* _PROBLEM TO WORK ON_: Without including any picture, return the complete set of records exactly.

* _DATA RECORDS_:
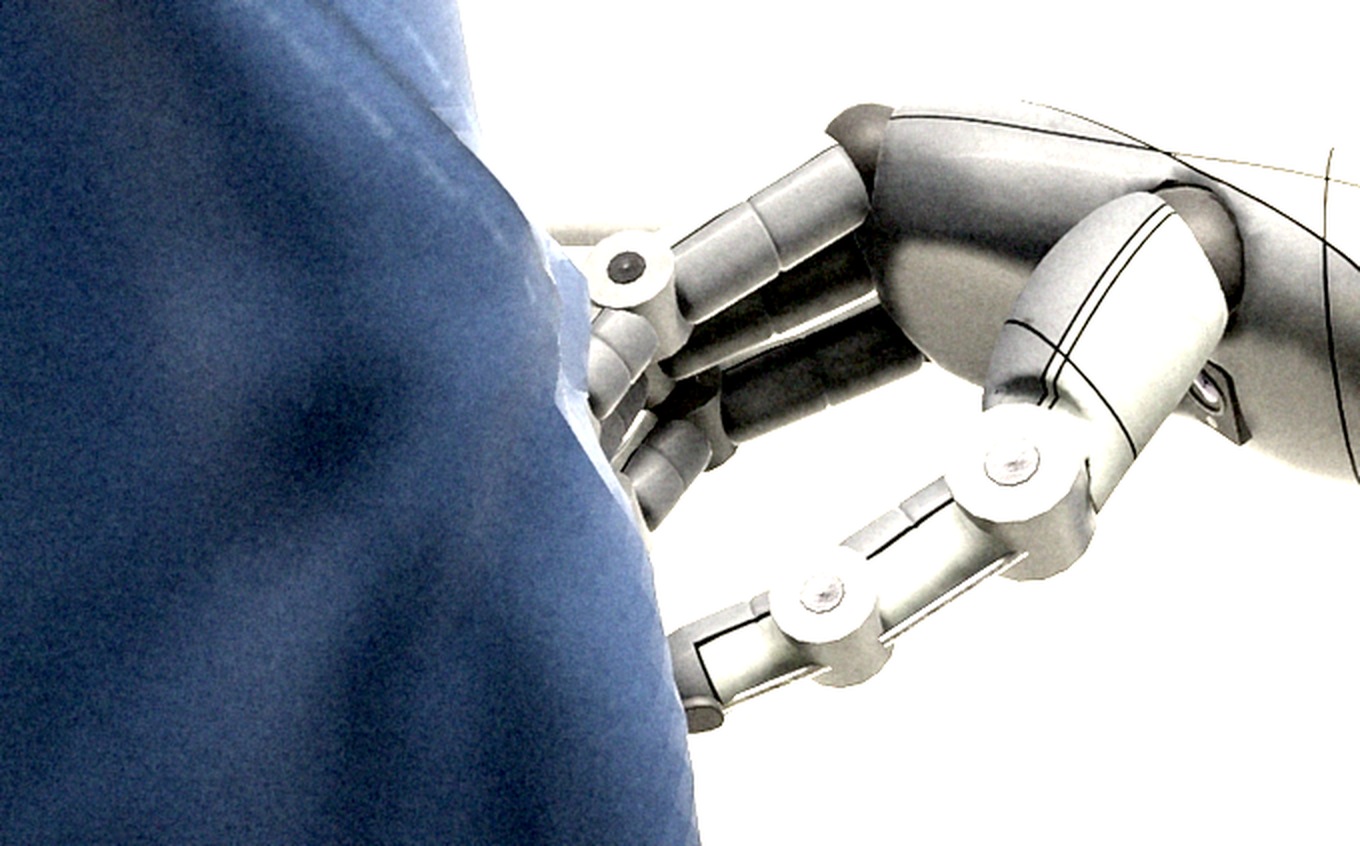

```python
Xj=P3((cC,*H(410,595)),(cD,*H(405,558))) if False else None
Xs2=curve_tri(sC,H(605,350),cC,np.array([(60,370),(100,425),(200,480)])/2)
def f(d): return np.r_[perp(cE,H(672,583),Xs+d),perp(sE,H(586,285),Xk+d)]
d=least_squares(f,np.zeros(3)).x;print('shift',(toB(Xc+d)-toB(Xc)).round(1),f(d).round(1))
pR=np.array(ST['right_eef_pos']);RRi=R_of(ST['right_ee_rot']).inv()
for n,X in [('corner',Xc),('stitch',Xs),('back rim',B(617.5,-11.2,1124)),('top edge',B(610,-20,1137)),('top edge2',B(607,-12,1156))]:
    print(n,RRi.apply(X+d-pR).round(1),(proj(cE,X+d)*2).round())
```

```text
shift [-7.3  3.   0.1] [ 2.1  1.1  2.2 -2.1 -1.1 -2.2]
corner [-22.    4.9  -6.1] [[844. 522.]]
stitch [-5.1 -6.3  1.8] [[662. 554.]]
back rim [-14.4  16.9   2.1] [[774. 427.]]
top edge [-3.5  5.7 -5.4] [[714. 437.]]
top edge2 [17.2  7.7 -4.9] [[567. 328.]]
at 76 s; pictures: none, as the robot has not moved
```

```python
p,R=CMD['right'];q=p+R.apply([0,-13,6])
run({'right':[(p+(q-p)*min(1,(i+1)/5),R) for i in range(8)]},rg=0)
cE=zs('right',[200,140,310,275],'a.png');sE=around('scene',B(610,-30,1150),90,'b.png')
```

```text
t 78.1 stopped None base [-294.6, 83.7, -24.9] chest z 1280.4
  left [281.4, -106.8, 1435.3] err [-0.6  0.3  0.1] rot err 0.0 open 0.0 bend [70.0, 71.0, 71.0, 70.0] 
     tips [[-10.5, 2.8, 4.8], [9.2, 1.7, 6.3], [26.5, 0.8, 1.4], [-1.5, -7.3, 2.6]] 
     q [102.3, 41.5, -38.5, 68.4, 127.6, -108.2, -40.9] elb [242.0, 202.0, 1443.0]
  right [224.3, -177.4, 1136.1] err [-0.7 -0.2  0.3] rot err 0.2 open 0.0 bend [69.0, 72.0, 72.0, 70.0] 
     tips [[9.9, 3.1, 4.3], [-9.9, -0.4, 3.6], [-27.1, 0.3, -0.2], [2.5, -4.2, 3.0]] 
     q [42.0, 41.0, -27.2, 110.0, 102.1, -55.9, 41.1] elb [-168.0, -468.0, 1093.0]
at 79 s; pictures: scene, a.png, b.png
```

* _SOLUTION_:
```python
Xj=P3((cC,*H(410,595)),(cD,*H(405,558))) if False else None
Xs2=curve_tri(sC,H(605,350),cC,np.array([(60,370),(100,425),(200,480)])/2)
def f(d): return np.r_[perp(cE,H(672,583),Xs+d),perp(sE,H(586,285),Xk+d)]
d=least_squares(f,np.zeros(3)).x;print('shift',(toB(Xc+d)-toB(Xc)).round(1),f(d).round(1))
pR=np.array(ST['right_eef_pos']);RRi=R_of(ST['right_ee_rot']).inv()
for n,X in [('corner',Xc),('stitch',Xs),('back rim',B(617.5,-11.2,1124)),('top edge',B(610,-20,1137)),('top edge2',B(607,-12,1156))]:
    print(n,RRi.apply(X+d-pR).round(1),(proj(cE,X+d)*2).round())
```

```text
shift [-7.3  3.   0.1] [ 2.1  1.1  2.2 -2.1 -1.1 -2.2]
corner [-22.    4.9  -6.1] [[844. 522.]]
stitch [-5.1 -6.3  1.8] [[662. 554.]]
back rim [-14.4  16.9   2.1] [[774. 427.]]
top edge [-3.5  5.7 -5.4] [[714. 437.]]
top edge2 [17.2  7.7 -4.9] [[567. 328.]]
at 76 s; pictures: none, as the robot has not moved
```

```python
p,R=CMD['right'];q=p+R.apply([0,-13,6])
run({'right':[(p+(q-p)*min(1,(i+1)/5),R) for i in range(8)]},rg=0)
cE=zs('right',[200,140,310,275],'a.png');sE=around('scene',B(610,-30,1150),90,'b.png')
```

```text
t 78.1 stopped None base [-294.6, 83.7, -24.9] chest z 1280.4
  left [281.4, -106.8, 1435.3] err [-0.6  0.3  0.1] rot err 0.0 open 0.0 bend [70.0, 71.0, 71.0, 70.0] 
     tips [[-10.5, 2.8, 4.8], [9.2, 1.7, 6.3], [26.5, 0.8, 1.4], [-1.5, -7.3, 2.6]] 
     q [102.3, 41.5, -38.5, 68.4, 127.6, -108.2, -40.9] elb [242.0, 202.0, 1443.0]
  right [224.3, -177.4, 1136.1] err [-0.7 -0.2  0.3] rot err 0.2 open 0.0 bend [69.0, 72.0, 72.0, 70.0] 
     tips [[9.9, 3.1, 4.3], [-9.9, -0.4, 3.6], [-27.1, 0.3, -0.2], [2.5, -4.2, 3.0]] 
     q [42.0, 41.0, -27.2, 110.0, 102.1, -55.9, 41.1] elb [-168.0, -468.0, 1093.0]
at 79 s; pictures: scene, a.png, b.png
```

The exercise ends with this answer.